Dieses erfolgreiche Entwicklungsmodell wurde erstmals in 2004 vom Amerikaner Joshua Cooper Ramo, in Anlehnung an den neoliberalen `Washington Consensus`, mit dem Begriff `Beijing Consensus` bezeichnet.5 Seitdem verstärkte sich das wissenschaftliche Interesse am chinesischen Entwicklungsweg im Kontext der entwicklungstheoretischen Debatte zunehmend, mit dem Ziel, neue Erkenntnisse darüber zu erlangen, ob er womöglich auch für die Modernisierung anderer Entwicklungsstaaten Asiens und der Welt in Frage kommen könnte, sowie zur Verifizierung, bzw. Falsifizierung von verschiedenen Entwicklungstheorien.

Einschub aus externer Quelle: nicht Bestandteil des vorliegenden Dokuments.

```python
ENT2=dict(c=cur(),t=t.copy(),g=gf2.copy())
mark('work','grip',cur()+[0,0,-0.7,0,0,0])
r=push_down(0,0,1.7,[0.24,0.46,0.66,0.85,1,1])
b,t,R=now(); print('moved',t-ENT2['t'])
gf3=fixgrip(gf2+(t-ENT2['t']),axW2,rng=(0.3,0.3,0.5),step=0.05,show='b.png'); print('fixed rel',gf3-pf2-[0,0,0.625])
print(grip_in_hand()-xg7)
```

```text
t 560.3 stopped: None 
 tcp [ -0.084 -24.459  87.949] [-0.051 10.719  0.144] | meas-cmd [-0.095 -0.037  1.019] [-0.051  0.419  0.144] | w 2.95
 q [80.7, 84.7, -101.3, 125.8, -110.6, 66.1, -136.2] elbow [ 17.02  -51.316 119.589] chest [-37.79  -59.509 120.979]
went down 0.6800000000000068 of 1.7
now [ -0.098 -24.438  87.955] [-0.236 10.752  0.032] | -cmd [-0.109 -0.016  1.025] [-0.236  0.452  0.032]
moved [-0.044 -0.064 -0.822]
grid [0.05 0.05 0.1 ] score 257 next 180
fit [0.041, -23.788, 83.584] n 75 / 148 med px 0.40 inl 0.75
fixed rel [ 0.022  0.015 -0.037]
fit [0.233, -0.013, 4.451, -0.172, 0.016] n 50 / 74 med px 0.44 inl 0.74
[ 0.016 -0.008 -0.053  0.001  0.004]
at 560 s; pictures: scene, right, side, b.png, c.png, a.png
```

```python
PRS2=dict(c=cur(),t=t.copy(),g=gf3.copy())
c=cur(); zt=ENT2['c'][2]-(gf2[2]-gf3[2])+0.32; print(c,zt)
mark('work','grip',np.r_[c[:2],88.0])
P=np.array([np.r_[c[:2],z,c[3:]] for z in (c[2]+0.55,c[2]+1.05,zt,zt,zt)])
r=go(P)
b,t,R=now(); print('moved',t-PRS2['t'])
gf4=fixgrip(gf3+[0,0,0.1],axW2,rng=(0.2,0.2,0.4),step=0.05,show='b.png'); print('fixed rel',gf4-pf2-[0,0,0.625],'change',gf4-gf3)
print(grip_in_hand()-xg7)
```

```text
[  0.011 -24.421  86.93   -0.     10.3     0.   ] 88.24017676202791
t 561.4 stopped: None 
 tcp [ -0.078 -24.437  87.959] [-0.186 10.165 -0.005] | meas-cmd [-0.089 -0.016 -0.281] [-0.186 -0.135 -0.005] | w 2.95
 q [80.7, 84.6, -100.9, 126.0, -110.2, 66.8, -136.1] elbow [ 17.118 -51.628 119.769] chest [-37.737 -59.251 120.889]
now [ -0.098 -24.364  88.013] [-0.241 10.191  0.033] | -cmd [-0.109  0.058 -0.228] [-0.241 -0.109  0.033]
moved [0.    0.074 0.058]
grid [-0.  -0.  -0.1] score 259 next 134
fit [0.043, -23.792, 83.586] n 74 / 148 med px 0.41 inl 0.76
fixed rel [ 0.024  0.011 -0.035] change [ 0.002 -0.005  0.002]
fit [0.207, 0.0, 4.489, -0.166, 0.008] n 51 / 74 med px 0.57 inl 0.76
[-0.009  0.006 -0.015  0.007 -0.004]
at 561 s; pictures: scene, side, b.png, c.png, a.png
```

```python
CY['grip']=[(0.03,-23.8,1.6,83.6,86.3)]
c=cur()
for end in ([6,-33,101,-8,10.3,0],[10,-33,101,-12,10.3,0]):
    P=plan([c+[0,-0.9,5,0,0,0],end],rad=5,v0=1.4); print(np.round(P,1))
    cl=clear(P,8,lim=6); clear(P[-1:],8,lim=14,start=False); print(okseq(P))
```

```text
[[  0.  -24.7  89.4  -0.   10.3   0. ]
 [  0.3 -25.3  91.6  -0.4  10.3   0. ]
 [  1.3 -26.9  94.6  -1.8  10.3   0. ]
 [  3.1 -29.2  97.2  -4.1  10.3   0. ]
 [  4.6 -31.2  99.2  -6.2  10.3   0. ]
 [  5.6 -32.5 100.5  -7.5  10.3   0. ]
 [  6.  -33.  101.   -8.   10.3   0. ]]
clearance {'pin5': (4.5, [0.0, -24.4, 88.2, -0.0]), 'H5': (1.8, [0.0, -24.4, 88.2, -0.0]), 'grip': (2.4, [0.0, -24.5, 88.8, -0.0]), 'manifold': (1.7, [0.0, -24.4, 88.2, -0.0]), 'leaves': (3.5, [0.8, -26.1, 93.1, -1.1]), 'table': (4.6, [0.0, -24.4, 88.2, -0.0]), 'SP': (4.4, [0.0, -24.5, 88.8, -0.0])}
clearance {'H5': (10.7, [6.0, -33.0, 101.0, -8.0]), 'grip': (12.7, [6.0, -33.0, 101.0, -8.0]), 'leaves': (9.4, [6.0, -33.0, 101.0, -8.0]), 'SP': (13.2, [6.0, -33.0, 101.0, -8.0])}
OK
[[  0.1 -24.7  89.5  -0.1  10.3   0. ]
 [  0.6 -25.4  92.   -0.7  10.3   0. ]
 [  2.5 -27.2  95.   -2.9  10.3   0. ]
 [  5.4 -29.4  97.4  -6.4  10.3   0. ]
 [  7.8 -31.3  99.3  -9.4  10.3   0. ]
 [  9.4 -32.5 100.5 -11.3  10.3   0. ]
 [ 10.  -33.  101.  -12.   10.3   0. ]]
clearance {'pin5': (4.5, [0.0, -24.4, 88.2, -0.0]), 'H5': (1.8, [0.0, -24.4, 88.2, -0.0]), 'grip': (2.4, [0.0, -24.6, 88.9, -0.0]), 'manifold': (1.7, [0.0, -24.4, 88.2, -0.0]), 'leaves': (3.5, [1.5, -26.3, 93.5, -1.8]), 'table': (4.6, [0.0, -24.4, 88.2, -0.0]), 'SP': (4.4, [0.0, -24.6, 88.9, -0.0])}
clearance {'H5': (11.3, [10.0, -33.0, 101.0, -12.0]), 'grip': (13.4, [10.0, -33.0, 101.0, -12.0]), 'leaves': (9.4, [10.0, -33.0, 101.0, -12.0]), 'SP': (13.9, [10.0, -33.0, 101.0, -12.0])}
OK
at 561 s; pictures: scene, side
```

In dieser Arbeit soll mit der Analyse des wirtschaftlichen Entwicklungsweges China eine Fallstudie zur deterministischen entwicklungstheoretischen Strömung der Modernisierungstheorie durchgeführt werden. Dabei wird sich an der Frage orientiert, ob die Modernisierungstheorie den rasanten ökonomischen Aufschwung Chinas nach Maos Tod vom planwirtschaftlichen Entwicklungsland zum Industrieland mit sozialistischer Marktwirtschaft erklären kann. Um den Rahmen dieser Arbeit nicht zu sprengen, soll bei der Beantwortung der Leitfrage der wirtschaftswissenschaftliche Aspekt der Modernisierungstheorien, der auf den Ökonomen Walt

Whitman Rostow zurückgeht, im Fokus liegen. Der Demokratisierungs-Aspekt soll nach einer kurzen Darstellung größtenteils nebensächlich bleiben, denn heute ist eindeutig, dass eine Demokratisierung bei der Modernisierung der Volksrepublik China bisher ausblieb, was sich in der Belegung des 153. Ranges (Score 2,29) im Demokratieindex 2020 widerspiegelt, in dem China als zunehmend autoritäreres Regime aufgelistet wird (2005 noch ein Score von 2,97, bzw. 138. Rang).6 7 Neben einigen anderen hochentwickelten und trotzdem autoritären Staaten fungiert das chinesische Fallbeispiel daher momentan als belegendes Argument zur Falsifikation der universalistischen Modernisierungstheorien mit explizitem Demokratisierungs-Aspekt.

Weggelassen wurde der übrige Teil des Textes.